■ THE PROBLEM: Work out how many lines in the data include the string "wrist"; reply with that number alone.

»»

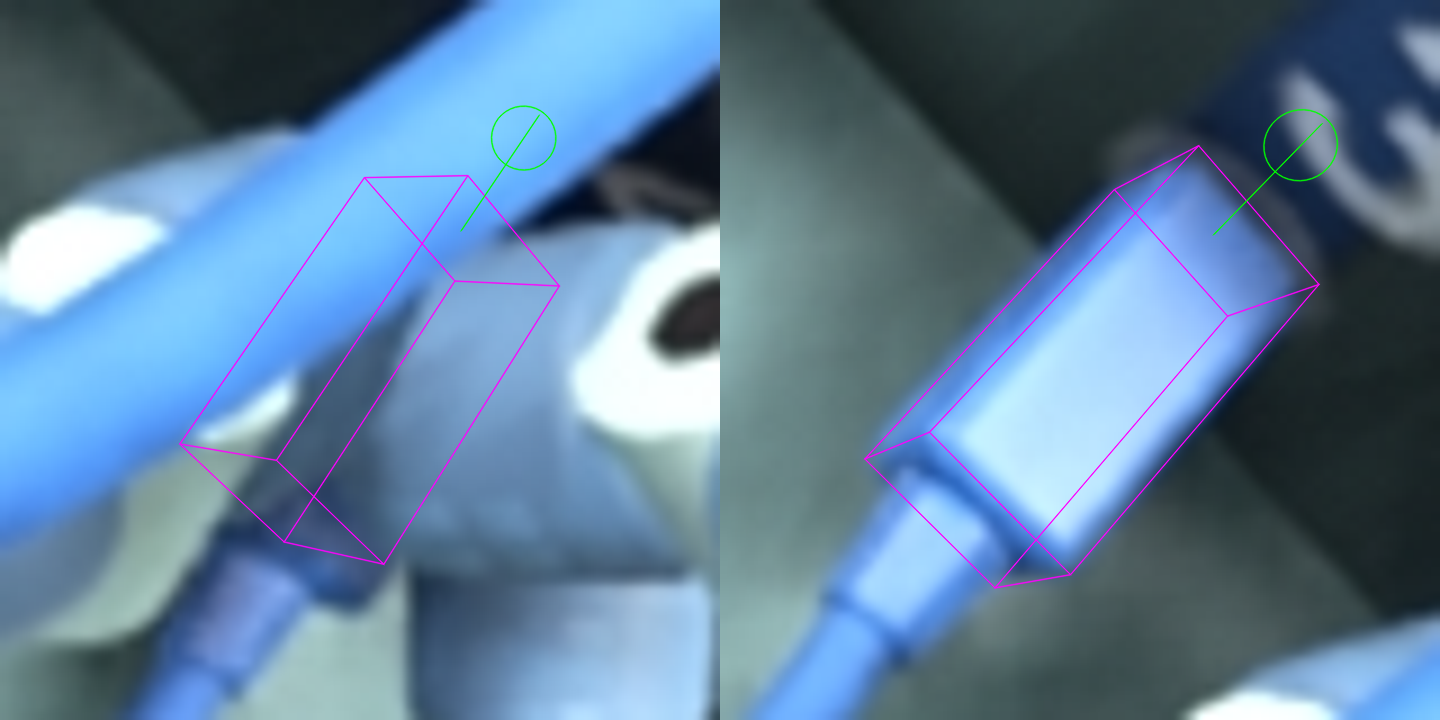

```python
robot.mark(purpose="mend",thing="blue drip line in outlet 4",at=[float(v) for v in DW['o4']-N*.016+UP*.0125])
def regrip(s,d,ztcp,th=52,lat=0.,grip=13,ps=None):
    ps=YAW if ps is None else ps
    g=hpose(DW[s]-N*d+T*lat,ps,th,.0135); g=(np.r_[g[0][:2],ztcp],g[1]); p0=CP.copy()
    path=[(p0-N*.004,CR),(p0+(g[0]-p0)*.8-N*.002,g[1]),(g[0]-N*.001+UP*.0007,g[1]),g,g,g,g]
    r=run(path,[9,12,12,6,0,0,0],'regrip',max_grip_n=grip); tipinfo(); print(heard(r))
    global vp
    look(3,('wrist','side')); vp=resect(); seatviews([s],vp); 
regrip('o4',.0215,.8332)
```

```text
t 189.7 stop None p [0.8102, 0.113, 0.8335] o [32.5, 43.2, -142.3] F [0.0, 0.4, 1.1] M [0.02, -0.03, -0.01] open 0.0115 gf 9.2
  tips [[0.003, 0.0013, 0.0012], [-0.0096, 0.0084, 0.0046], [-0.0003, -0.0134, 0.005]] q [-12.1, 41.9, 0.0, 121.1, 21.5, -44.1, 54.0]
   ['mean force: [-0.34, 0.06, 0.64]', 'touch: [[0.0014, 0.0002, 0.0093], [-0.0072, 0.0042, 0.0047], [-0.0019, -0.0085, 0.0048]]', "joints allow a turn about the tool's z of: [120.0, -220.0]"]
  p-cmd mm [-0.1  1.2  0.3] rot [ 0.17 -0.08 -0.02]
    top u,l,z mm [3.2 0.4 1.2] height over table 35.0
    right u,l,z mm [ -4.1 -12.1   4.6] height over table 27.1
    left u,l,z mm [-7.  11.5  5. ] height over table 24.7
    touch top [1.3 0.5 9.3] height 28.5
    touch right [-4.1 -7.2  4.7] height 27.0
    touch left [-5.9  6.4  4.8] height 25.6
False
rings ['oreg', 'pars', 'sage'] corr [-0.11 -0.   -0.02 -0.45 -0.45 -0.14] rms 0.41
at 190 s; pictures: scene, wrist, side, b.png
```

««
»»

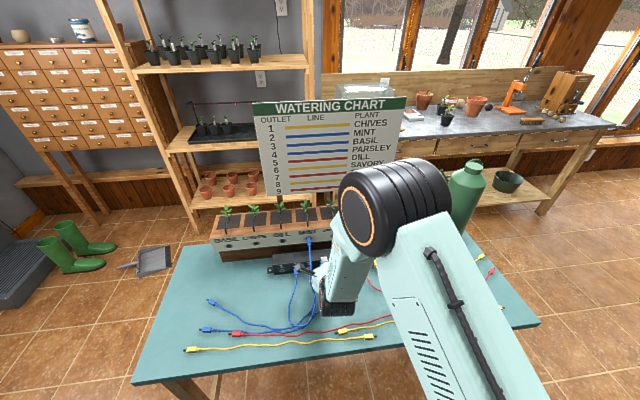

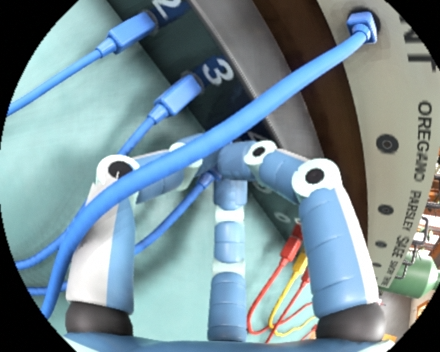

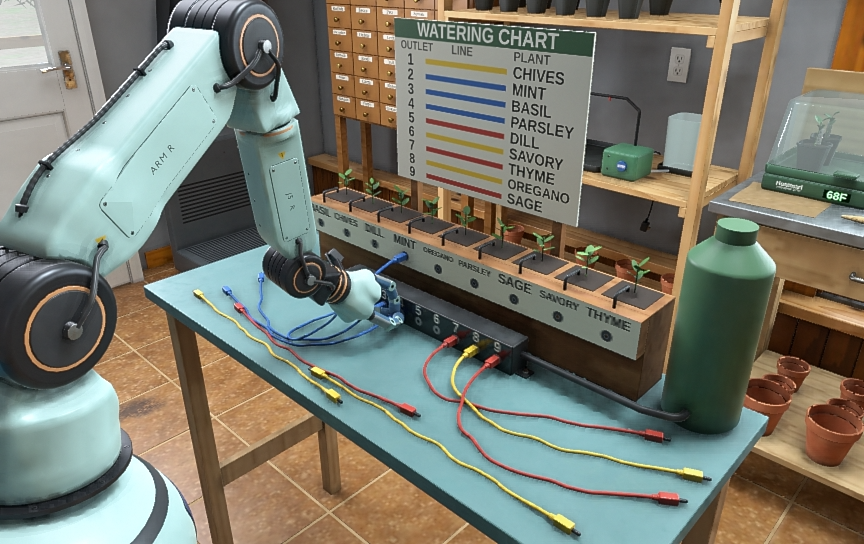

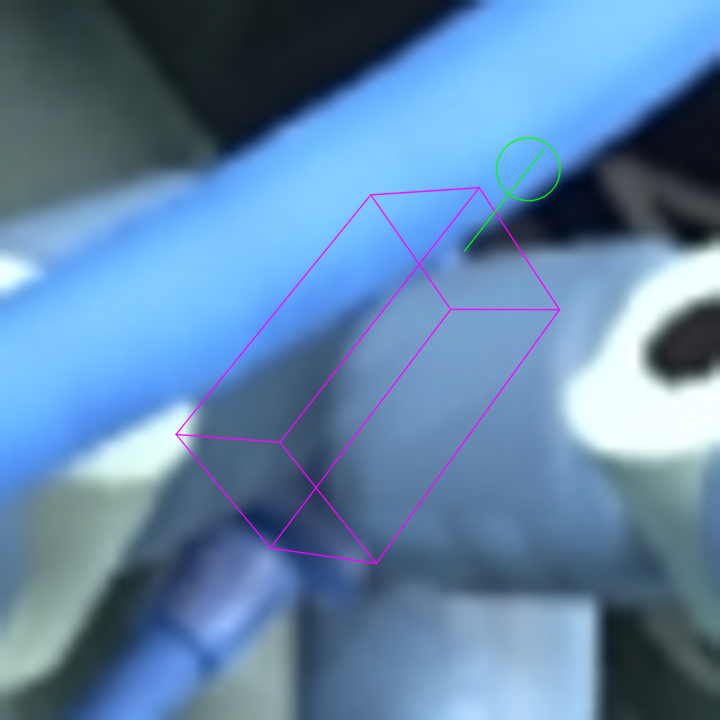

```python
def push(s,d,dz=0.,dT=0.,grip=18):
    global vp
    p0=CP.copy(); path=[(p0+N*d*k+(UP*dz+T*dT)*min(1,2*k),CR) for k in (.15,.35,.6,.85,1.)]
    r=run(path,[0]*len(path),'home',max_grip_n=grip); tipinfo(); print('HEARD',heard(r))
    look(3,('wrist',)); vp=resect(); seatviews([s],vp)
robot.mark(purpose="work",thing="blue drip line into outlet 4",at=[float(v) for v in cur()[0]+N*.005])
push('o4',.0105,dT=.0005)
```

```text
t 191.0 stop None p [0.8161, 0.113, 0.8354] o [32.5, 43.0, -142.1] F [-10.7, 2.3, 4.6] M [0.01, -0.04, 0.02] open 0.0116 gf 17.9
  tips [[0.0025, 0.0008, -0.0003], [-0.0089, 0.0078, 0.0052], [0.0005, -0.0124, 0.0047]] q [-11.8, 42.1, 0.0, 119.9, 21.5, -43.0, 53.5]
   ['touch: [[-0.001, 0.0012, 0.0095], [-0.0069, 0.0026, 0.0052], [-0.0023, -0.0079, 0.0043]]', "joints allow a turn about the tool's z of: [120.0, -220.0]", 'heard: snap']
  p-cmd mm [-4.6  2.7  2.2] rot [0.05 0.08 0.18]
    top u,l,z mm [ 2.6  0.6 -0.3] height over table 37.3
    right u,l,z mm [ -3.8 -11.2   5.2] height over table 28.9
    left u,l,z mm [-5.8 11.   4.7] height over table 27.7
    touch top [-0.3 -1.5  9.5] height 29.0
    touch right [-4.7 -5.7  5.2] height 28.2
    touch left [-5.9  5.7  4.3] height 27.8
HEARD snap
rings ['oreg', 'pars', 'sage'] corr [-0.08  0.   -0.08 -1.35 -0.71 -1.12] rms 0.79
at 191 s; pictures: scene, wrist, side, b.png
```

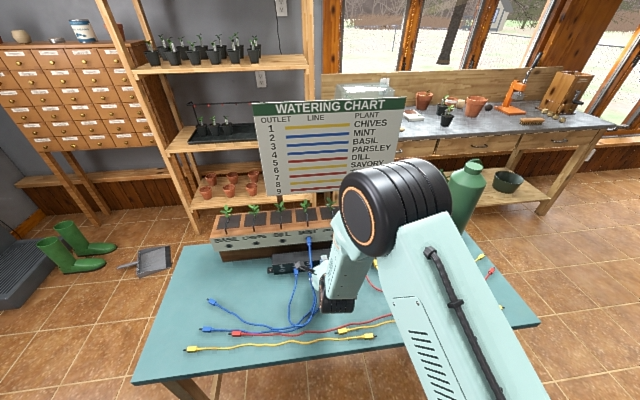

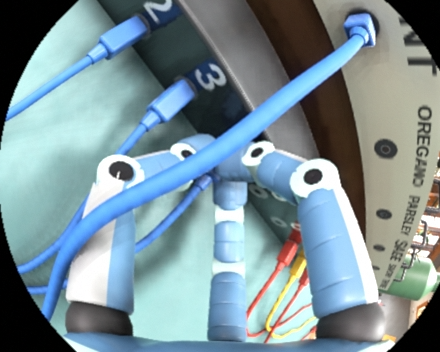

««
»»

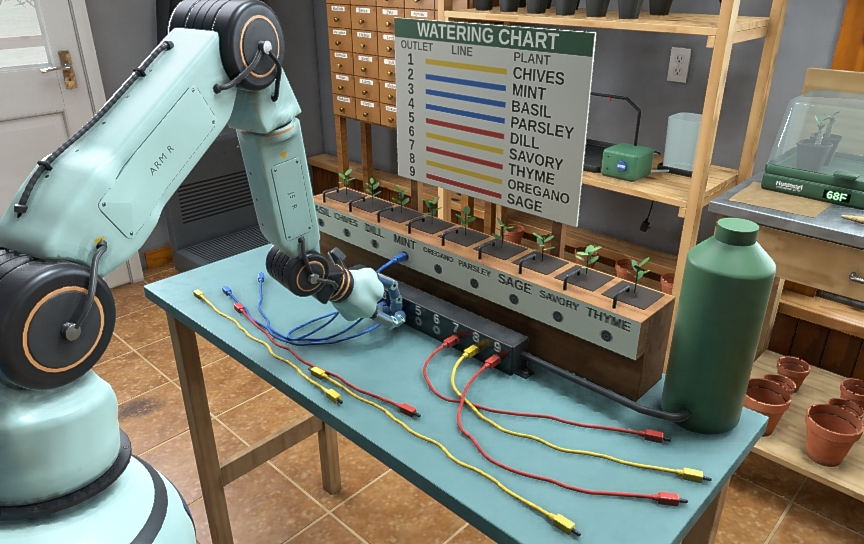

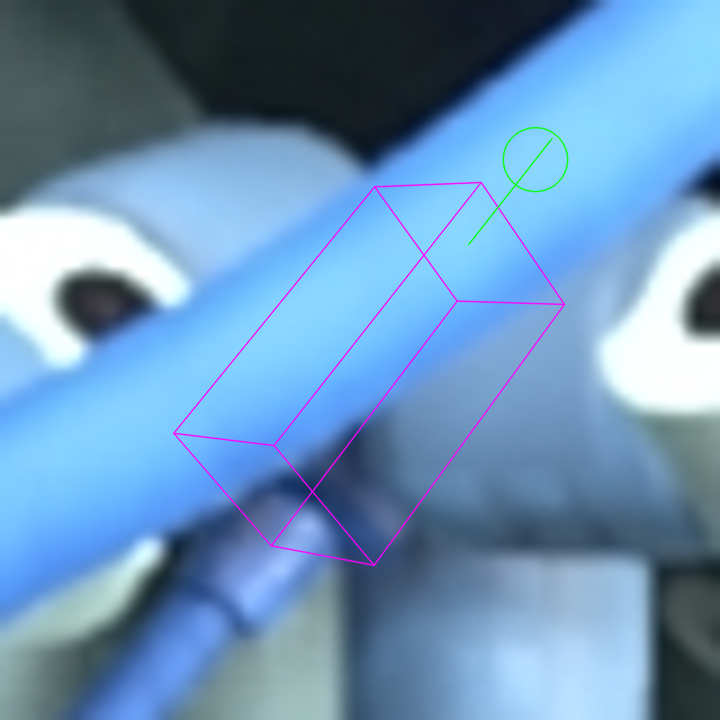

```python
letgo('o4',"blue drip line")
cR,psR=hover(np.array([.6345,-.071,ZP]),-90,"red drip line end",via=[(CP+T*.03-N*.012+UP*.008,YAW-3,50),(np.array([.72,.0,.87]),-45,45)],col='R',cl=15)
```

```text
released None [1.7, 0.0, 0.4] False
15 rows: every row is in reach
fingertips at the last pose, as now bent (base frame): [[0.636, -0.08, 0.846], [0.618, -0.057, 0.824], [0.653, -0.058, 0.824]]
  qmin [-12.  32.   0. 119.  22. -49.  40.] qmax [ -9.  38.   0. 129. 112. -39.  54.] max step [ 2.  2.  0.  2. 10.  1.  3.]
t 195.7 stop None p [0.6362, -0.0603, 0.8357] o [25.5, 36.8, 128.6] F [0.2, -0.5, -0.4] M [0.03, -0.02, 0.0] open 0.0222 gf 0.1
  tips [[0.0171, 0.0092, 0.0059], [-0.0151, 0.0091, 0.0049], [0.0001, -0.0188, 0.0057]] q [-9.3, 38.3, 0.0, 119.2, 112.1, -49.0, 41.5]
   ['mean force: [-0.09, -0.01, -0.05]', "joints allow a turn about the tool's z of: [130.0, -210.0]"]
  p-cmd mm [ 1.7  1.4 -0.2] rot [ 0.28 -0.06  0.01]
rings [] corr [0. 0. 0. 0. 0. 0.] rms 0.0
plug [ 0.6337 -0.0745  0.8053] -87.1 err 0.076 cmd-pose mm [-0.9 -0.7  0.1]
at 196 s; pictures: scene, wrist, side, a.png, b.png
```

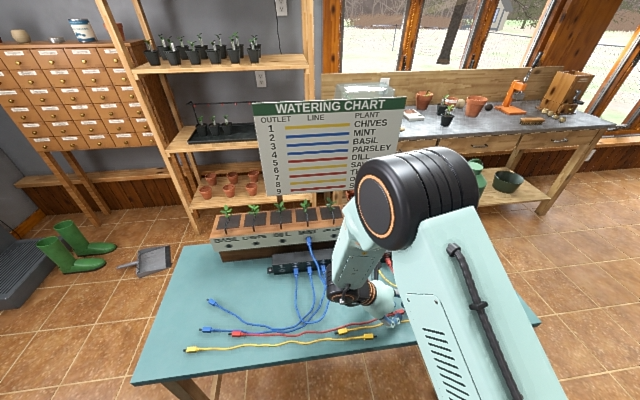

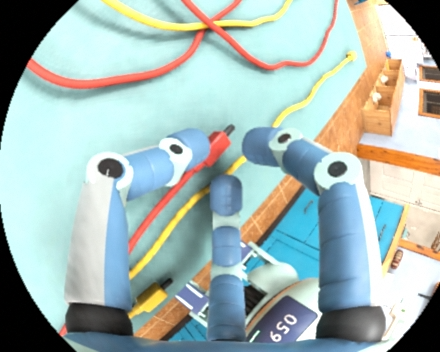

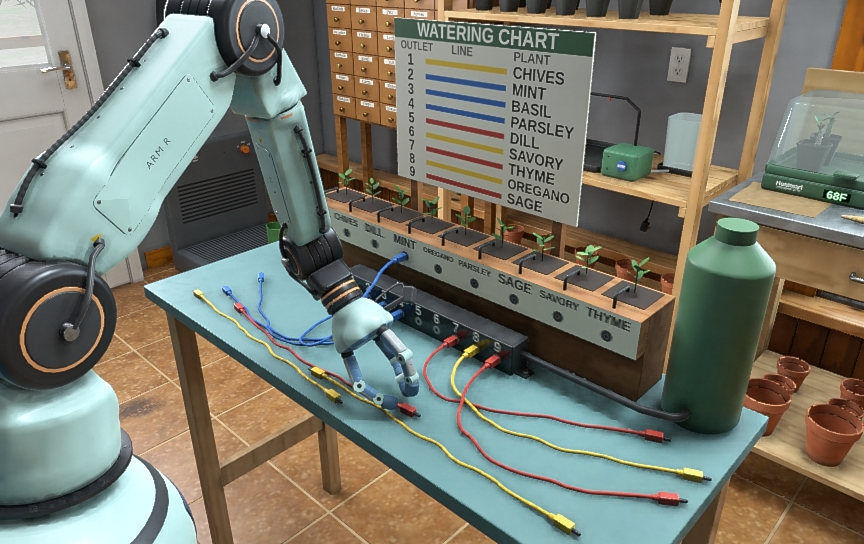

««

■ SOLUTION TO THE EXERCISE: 5